Du sud de l'Ethiopie au nord du Kenya en passant par la Somalie, 22 millions de personnes sont menacées par la faim, victimes d'une sécheresse historique débutée fin 2020 et appelée à durer. Le chiffre a presque doublé depuis début 2022, lorsque 13 millions de personnes étaient confrontées à la faim dans la Corne de l'Afrique. Dans cette région où la population vit majoritairement de l'élevage et de l'agriculture, près de 5,6 millions de personnes se trouvent aujourd'hui en situation d'"insécurité alimentaire aiguë" en Somalie, 12 millions en Ethiopie et 4,3 millions au Kenya, selon l'ONU. Plus de 1,7 million de personnes ont quitté leurs foyers en quête d'eau et de nourriture, selon un dernier rapport du Programme alimentaire mondial publié le 23 janvier. La Corne de l'Afrique est une des régions les plus durement touchées par le changement climatique. Depuis 2016, huit des treize saisons des pluies ont été inférieures à la normale, selon les données du Centre d'étude des risques climatiques (Climate Hazards Centre), organisme de référence qui regroupe notamment des universitaires et le Réseau des systèmes d'alerte précoce contre la famine (Fews). La sécheresse actuelle est causée par un enchaînement de cinq saisons des pluies défaillantes depuis fin 2020, du jamais vu depuis au moins 40 ans. Aucune famine n'a toutefois été pour l'instant officiellement déclarée. La dernière famine dans la région, qui avait fait 260.000 morts dont la moitié d'enfants de moins de six ans en Somalie en 2011, avait résulté de deux saisons des pluies insuffisantes consécutives. A travers la Corne de l'Afrique, les cultures, déjà ravagées par une invasion de criquets, ont été anéanties et les troupeaux, en manque d'eau et de pâturages, décimés. Plus de 9,5 millions de têtes de bétail sont mortes, estimait le Bureau de coordination humanitaire de l'ONU (Ocha) en novembre. La situation va encore empirer dans les mois à venir, alertent les organisations humanitaires, avec une sixième saison des pluies, de mars à mai, également annoncée inférieure à la moyenne.

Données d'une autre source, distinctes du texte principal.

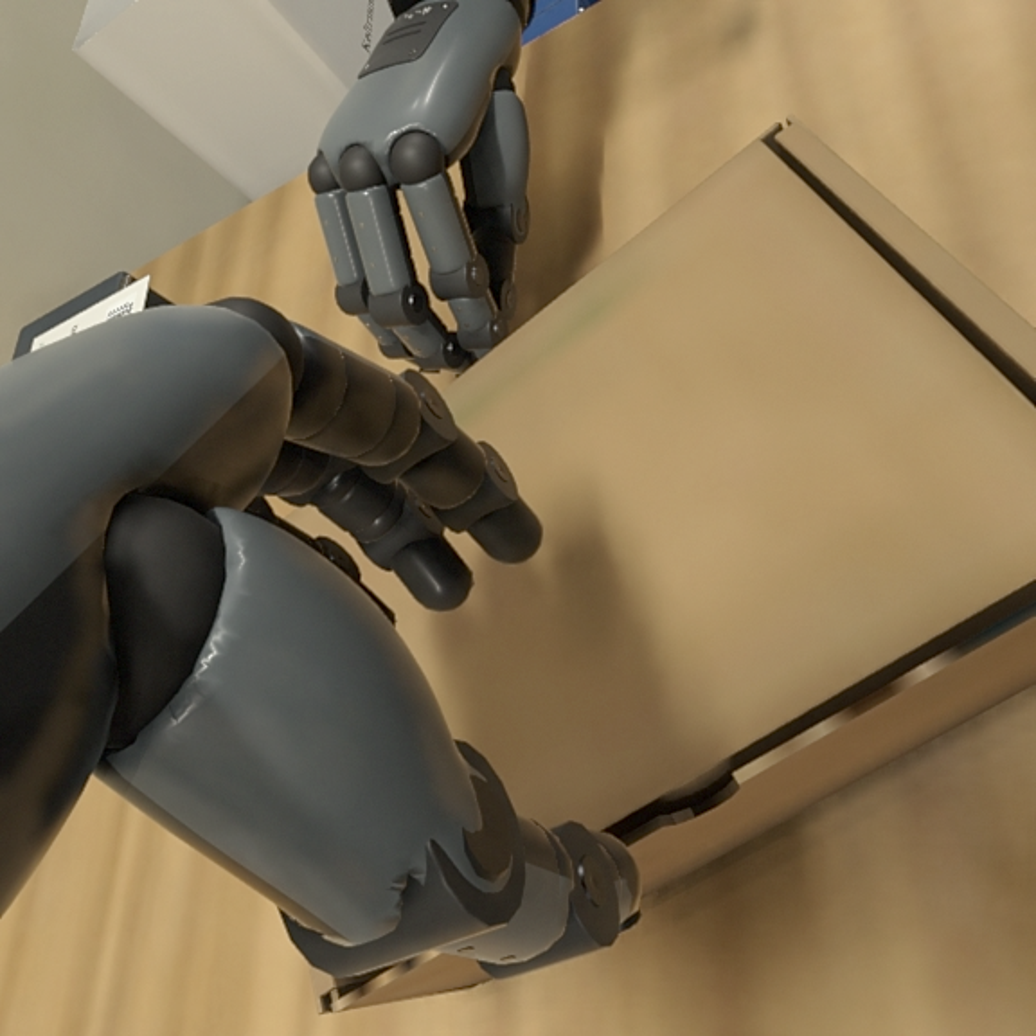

Deux millions d'enfants souffrent de malnutrition aiguë sévère
La Somalie est le pays le plus sévèrement touché, avec plus de la moitié de sa population (7,85 millions de personnes) affectée par cette sécheresse. Officiellement, les seuils nécessaires pour déclarer une famine n'ont pas été atteints, notamment grâce à une mobilisation financière de dernière minute fin 2022. Mais sans une amplification de la réponse humanitaire, "une famine devrait se produire entre avril et juin 2023 dans le sud de la Somalie parmi les populations agropastorales des districts de Baidoa et Burhakaba, et parmi les populations déplacées dans la ville de Baidoa et à Mogadiscio", a prévenu Ocha en décembre Le nombre de personnes en situation de "catastrophe" alimentaire, dernier stade avant la famine selon la terminologie internationale, devrait passer de 214.000 à 727.000 d'ici mi-2023, selon Ocha. Selon l'Unicef, près de deux millions d'enfants à travers la Corne de l'Afrique "ont besoin d'un traitement urgent contre la malnutrition aiguë sévère, la forme la plus mortelle de la faim".